Parece-me que o futebol brasileiro está pela primeira vez e há bastante tempo em crise, crise nos treinadores e crise na formação.
Ainda me lembro quando o Brasil tinha os melhores do Mundo quase em cada posição, ao ponto de muitos brasileiros de divisões inferiores virem para Portugal brilhar, possivelmente em 1998 tinha o melhor trio atacante do Mundo com Ronaldo, Ronaldinho e Rivaldo. Antes deles teve Romário e Bebeto. Antes deles Zico, Sócrates, antes deles Pelé, Rivelino, Jairzinho...Desde 2002, quando Ronaldo, Ronaldinho e Rivaldo desapareceram, a realidade é que nunca mais tiveram um craque ao nível dos anteriores. Neymar nunca esteve ao nível dos melhores da História do Brasil, por muito bom jogador que fosse. Nunca o colocaria se quer na mesma discussão de Ronaldinho, Ronaldo, Rivaldo, Pelé e Romário, muito menos agora, na reforma Árabe onde está a passar férias já aos 32 anos. Hoje o Brasil tem Vinicius Jr. e Rodrygo e tem uma geração que saiu do Brasil muito jovem, onde um deles falhou no pior Barcelona de sempre e acabou no Bétis.

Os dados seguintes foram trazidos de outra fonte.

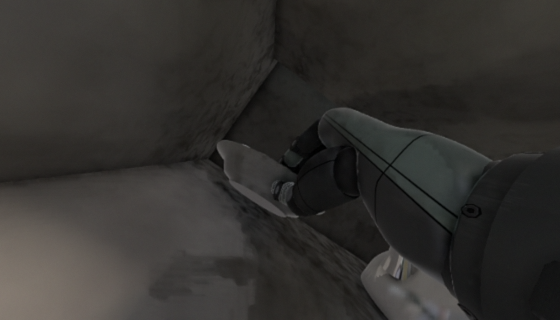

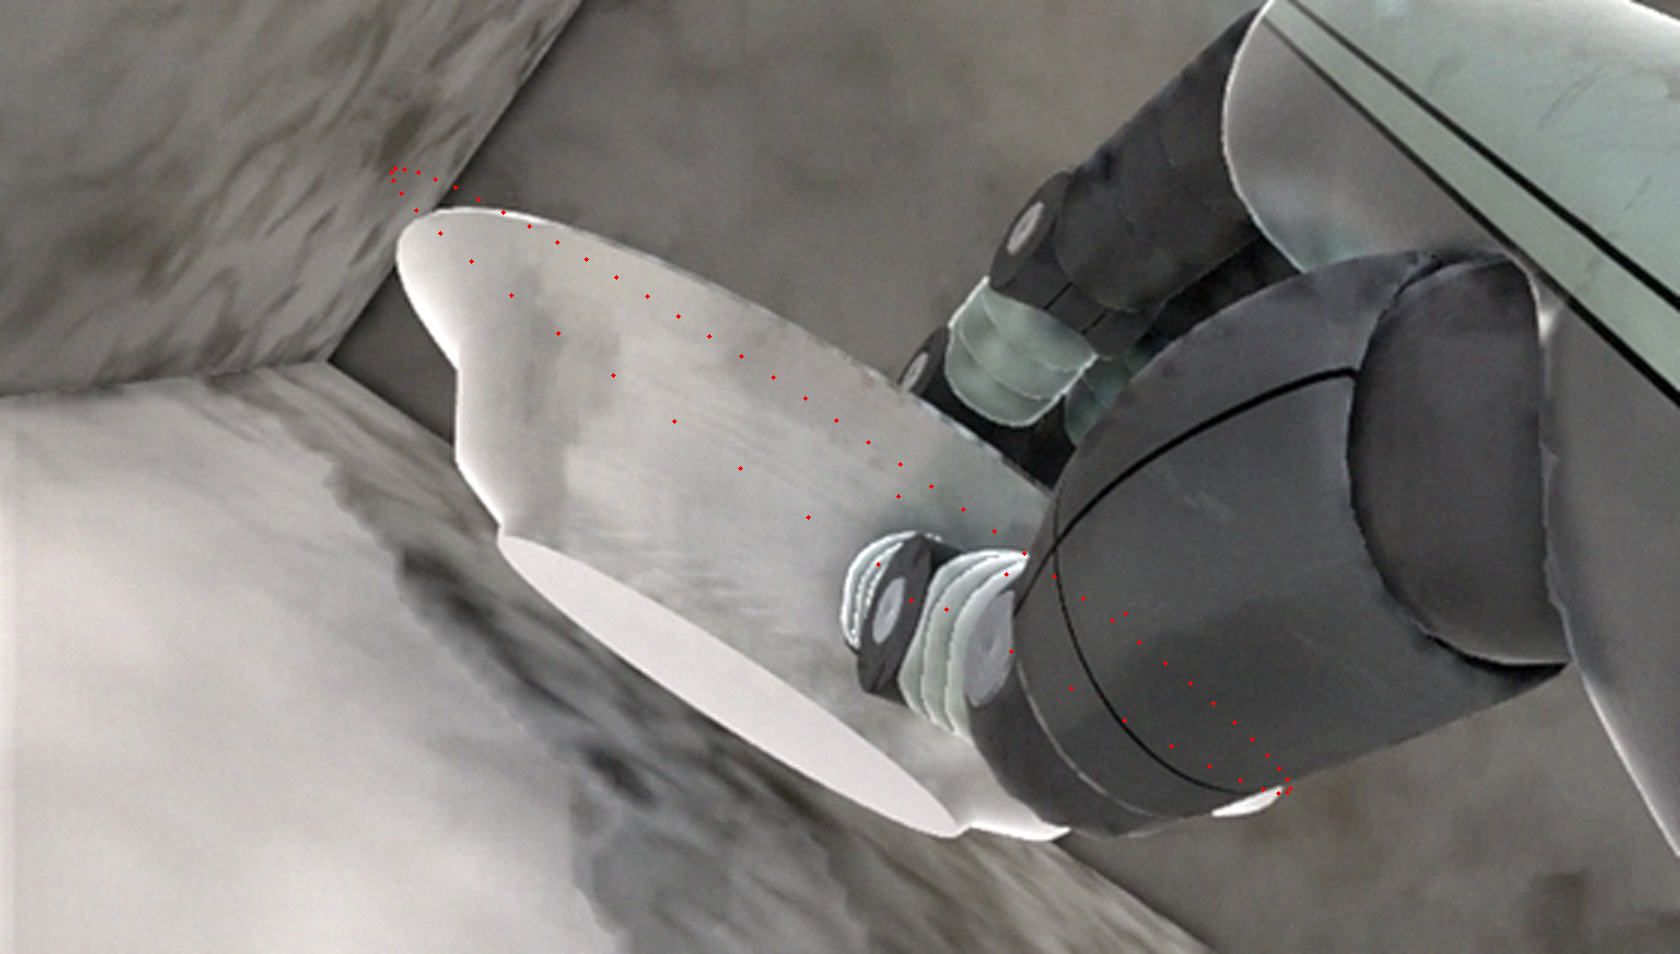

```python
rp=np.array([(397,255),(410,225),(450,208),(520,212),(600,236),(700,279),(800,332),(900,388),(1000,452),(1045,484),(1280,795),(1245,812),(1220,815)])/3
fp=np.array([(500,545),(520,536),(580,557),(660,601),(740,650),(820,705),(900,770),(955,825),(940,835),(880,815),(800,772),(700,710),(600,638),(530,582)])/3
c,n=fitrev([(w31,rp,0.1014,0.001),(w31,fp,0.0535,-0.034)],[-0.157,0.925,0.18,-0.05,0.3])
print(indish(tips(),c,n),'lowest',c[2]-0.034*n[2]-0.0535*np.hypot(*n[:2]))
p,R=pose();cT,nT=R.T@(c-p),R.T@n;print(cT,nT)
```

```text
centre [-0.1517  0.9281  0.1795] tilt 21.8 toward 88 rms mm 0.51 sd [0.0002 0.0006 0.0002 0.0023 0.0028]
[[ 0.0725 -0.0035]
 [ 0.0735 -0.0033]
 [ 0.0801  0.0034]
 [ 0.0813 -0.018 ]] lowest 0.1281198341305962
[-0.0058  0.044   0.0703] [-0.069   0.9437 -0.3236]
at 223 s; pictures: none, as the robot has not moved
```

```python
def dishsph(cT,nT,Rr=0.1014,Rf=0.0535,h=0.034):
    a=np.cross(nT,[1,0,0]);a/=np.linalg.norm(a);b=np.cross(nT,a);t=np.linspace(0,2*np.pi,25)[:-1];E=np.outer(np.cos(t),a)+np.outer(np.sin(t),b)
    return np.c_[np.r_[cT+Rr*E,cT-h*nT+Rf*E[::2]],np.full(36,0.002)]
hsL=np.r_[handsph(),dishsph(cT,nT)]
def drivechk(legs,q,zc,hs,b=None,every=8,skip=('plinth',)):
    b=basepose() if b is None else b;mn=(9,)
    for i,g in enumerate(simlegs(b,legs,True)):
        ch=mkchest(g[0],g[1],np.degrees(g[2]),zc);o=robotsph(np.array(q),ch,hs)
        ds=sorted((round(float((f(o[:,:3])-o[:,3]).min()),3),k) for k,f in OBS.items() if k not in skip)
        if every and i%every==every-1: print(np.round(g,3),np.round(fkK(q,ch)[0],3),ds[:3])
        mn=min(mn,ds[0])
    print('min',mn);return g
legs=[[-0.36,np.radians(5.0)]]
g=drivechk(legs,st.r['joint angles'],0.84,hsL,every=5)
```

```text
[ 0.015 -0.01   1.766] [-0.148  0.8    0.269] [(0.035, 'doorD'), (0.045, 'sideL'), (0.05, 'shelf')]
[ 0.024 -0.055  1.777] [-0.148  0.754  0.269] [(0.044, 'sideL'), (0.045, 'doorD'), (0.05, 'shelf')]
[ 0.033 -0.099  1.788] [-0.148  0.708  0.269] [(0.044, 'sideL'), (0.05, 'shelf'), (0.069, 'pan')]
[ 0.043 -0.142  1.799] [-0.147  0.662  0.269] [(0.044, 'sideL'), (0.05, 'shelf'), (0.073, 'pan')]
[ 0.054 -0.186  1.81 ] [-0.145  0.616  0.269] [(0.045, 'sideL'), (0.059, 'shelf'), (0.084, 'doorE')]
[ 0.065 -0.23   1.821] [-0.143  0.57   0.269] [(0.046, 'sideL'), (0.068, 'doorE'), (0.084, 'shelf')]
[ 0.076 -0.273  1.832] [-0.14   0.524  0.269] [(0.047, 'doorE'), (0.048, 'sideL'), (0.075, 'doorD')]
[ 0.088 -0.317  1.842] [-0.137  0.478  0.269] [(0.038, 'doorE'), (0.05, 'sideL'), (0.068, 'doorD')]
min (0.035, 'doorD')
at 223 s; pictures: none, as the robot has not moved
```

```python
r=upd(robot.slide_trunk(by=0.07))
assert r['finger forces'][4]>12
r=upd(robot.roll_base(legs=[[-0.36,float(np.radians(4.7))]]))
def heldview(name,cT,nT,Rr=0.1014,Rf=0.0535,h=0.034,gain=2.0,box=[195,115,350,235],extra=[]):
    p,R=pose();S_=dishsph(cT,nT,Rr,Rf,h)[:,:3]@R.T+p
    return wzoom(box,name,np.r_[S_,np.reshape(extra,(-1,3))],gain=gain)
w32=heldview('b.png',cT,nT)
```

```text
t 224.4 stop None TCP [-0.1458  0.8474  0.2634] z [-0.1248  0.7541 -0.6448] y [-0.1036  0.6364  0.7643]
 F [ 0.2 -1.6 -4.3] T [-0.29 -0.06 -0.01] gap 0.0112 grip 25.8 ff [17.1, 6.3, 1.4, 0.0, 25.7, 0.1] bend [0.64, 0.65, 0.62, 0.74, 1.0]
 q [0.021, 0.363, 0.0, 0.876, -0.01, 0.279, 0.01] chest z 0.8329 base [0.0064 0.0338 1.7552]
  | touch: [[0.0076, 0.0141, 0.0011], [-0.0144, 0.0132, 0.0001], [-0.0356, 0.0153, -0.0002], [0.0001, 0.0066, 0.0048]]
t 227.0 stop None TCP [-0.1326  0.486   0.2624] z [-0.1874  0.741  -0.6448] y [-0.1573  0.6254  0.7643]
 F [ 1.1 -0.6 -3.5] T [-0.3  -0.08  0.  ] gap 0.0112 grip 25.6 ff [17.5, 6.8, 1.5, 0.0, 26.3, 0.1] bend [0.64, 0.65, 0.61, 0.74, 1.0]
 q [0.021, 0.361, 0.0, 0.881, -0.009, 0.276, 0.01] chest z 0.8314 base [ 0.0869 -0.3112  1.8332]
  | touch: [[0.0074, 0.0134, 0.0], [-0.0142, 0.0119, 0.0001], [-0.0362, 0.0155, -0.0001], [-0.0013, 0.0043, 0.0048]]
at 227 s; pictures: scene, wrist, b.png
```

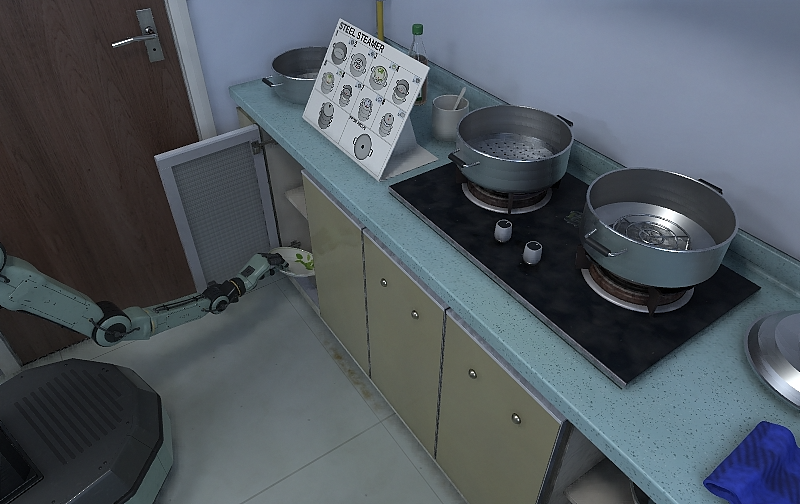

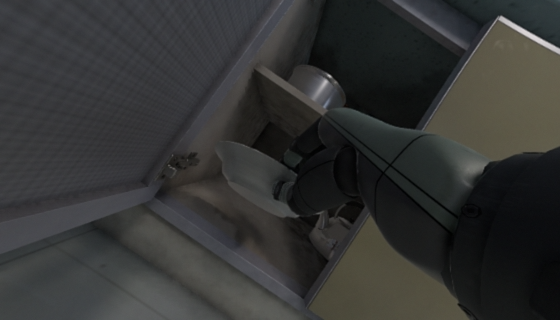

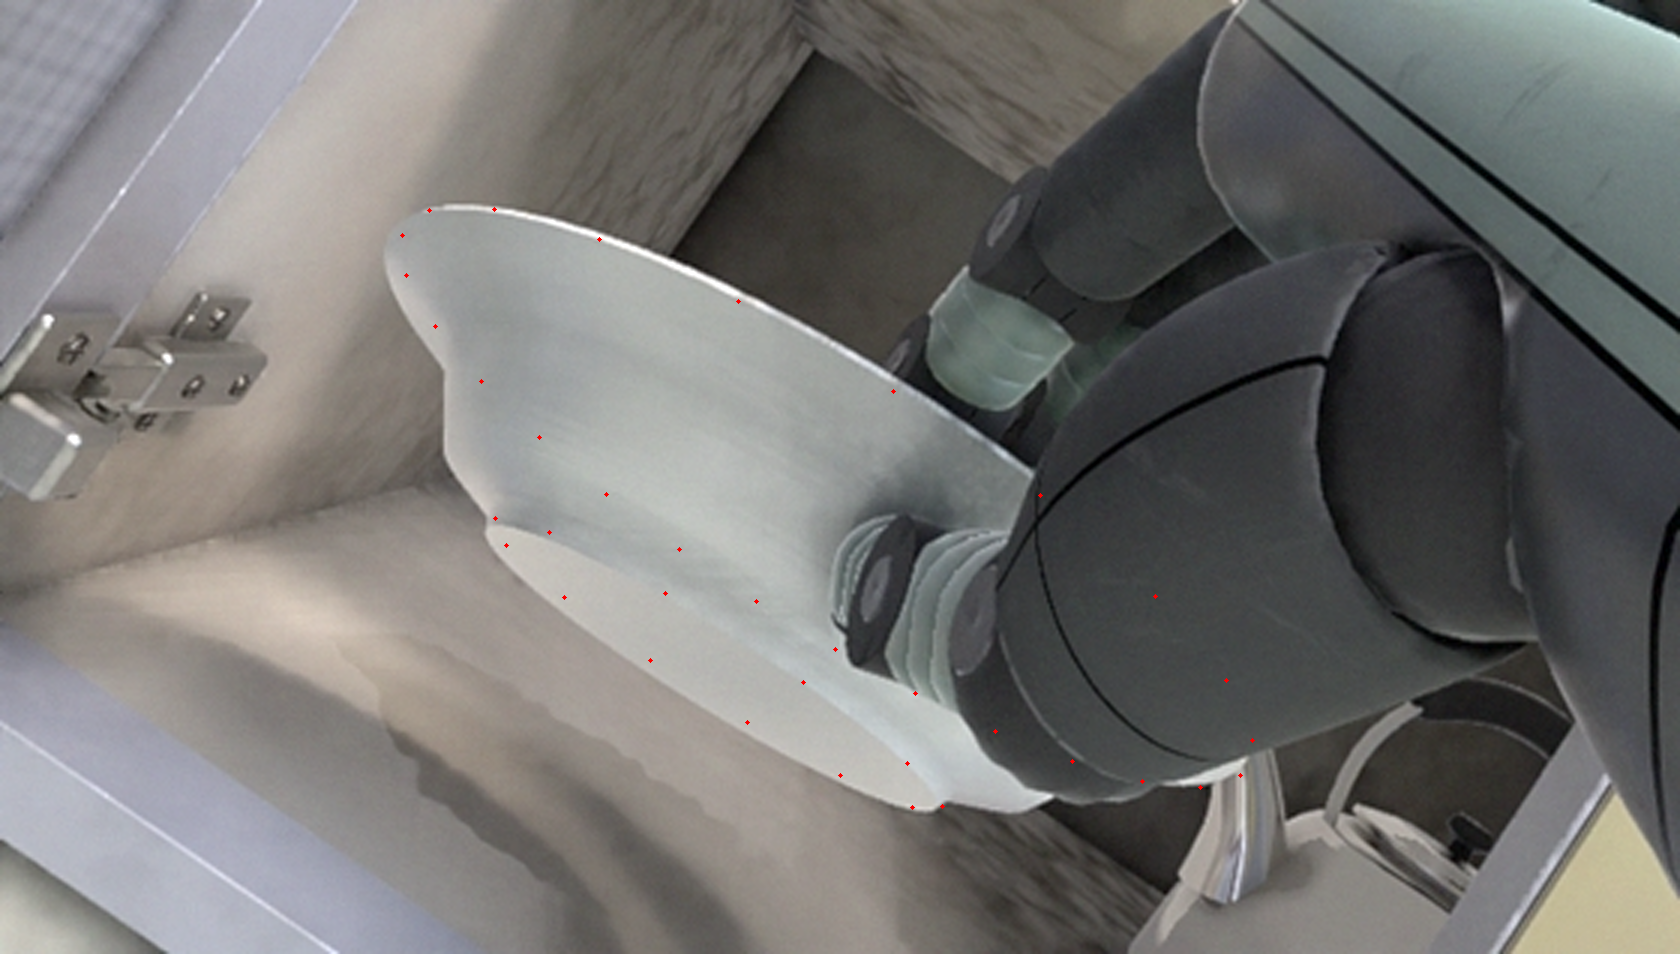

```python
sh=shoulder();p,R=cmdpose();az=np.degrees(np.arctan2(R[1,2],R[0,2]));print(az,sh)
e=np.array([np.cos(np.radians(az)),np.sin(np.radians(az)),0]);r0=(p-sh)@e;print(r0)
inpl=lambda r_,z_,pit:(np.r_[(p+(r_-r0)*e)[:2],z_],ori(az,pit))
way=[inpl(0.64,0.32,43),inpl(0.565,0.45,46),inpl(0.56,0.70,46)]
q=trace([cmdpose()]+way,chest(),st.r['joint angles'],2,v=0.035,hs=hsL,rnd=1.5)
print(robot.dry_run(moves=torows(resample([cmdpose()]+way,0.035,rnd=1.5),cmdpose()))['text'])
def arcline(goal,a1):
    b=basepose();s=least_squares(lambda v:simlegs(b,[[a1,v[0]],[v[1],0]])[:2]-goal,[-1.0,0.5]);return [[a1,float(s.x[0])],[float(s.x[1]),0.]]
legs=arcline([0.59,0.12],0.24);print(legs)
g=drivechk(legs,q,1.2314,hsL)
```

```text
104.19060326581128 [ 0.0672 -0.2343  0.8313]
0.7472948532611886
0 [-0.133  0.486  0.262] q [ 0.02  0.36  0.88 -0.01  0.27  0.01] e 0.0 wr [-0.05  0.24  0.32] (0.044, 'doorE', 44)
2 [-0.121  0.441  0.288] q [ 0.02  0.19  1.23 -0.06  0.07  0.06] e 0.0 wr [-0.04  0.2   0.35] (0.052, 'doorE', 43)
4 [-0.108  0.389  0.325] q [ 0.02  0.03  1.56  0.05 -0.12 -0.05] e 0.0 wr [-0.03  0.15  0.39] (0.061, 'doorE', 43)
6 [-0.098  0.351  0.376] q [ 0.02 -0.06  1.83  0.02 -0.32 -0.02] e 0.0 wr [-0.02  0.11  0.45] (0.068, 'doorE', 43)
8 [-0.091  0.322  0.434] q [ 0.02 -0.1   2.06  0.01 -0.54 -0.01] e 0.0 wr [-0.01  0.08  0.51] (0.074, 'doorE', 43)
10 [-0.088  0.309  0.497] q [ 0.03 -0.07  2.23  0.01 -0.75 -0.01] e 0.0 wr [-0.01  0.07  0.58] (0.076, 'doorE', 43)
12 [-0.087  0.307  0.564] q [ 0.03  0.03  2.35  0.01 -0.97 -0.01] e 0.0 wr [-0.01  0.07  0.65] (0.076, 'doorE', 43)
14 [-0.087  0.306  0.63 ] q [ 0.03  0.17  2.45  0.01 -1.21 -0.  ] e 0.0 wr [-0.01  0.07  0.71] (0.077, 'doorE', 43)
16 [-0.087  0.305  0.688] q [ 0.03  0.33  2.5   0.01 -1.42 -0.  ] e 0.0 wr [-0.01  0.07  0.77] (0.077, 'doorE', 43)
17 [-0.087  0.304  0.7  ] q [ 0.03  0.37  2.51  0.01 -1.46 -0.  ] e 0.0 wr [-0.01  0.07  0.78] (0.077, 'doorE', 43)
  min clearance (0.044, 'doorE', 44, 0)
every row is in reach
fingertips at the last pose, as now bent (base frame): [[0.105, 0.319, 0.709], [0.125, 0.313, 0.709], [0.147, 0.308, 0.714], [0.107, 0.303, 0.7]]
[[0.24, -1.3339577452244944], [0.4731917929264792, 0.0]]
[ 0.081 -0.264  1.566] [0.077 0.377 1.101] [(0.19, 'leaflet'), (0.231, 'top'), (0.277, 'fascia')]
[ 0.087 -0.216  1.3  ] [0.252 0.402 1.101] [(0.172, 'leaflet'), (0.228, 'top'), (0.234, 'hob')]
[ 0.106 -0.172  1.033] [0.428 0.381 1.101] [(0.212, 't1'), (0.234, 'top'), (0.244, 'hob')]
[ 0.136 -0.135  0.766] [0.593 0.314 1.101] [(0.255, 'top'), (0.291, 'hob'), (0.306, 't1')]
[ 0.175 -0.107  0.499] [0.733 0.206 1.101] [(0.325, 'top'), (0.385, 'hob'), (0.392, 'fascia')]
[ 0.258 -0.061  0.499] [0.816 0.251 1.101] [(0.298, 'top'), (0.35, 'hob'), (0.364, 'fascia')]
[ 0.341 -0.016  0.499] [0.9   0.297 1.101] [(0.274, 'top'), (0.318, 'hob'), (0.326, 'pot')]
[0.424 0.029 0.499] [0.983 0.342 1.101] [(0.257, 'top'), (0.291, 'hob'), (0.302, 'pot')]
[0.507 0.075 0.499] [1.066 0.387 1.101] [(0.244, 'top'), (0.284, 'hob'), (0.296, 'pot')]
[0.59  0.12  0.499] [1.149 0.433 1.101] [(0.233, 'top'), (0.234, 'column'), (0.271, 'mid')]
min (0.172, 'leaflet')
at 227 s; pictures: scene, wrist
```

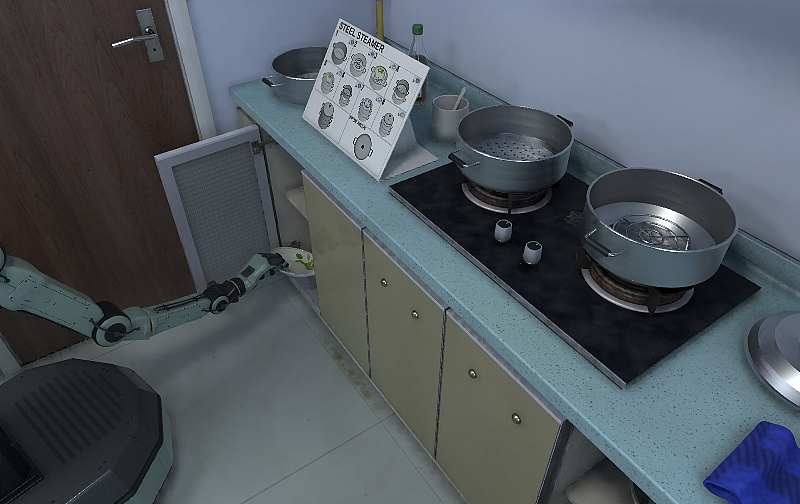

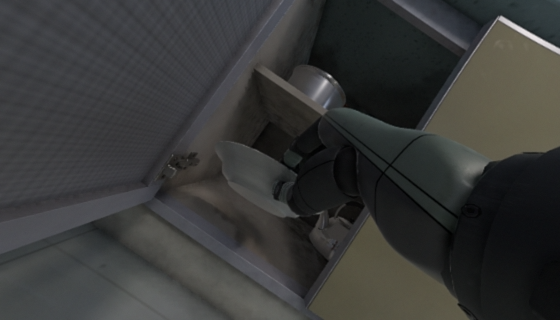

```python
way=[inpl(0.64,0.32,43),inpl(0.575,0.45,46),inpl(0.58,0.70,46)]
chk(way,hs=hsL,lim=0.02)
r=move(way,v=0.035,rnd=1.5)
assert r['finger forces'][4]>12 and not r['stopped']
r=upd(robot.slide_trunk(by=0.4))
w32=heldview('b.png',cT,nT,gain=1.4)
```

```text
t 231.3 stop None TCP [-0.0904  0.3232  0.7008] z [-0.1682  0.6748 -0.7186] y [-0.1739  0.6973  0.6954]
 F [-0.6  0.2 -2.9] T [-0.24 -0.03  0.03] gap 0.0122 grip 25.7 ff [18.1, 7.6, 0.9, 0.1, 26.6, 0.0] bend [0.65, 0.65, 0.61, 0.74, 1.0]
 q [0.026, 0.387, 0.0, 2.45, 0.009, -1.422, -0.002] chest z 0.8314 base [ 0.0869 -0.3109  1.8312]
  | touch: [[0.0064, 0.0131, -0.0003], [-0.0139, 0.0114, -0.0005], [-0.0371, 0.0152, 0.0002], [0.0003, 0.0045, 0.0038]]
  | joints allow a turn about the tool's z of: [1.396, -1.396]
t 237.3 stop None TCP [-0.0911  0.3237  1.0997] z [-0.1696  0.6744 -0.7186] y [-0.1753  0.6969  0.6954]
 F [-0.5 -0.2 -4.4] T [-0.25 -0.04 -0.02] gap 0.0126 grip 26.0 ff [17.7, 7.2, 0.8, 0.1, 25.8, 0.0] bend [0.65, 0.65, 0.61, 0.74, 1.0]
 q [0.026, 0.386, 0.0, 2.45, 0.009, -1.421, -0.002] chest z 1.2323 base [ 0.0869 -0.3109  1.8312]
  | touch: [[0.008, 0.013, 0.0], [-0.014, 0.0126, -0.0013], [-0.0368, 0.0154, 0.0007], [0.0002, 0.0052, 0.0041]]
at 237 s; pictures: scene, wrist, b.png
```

Cada vez mais se aposta em treinadores não brasileiros e até vemos treinadores portugueses de meio e fundo da tabela a ir para bons clubes brasileiros. Talvez o Brasil deva parar e pensar o seu futebol, voltar às origens, ver o que está a falhar na formação e o que falta aos seus treinadores, ser humilde uma vez na vida e aprender com os outros, que aos 14 anos até eu que era fã de Ronaldo, o melhor jogador que vi jogar junto com Ronaldinho, CR7 e Messi, festejei os golos da França em 1998, tal era a arrogância do escrete...mas podera, não havia melhor país no futebol na altura.
Consegue estabelecer algum paralelismo do que está a acontecer com a equipa do Brasil e a equipa de Portugal?